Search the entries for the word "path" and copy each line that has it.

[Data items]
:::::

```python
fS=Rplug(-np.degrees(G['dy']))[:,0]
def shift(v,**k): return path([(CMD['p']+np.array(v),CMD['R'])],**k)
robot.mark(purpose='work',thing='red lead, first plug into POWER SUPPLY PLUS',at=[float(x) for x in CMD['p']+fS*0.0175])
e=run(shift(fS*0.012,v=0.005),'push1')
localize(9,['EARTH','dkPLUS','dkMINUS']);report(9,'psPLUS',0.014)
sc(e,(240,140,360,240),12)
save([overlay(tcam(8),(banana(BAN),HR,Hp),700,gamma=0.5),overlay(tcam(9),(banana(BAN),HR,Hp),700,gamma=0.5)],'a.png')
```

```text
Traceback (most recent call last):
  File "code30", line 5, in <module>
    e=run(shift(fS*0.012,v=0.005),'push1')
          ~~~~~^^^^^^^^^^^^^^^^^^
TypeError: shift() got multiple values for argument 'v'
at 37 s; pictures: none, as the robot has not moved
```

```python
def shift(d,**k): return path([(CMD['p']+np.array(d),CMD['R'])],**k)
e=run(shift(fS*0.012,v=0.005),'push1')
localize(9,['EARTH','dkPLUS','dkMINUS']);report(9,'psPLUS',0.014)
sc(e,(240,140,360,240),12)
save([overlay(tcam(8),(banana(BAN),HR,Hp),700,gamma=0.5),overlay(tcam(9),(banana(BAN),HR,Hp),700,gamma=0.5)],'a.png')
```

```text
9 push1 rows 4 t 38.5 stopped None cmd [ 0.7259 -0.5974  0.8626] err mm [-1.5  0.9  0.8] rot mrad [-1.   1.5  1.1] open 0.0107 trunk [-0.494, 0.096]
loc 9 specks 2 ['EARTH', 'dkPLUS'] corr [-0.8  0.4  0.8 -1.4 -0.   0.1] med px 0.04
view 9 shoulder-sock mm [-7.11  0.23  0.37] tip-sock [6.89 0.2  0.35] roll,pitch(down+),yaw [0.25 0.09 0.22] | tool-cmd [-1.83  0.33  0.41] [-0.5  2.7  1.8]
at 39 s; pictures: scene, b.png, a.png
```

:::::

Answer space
def shift(v,**k): return path([(CMD['p']+np.array(v),CMD['R'])],**k)
def shift(d,**k): return path([(CMD['p']+np.array(d),CMD['R'])],**k)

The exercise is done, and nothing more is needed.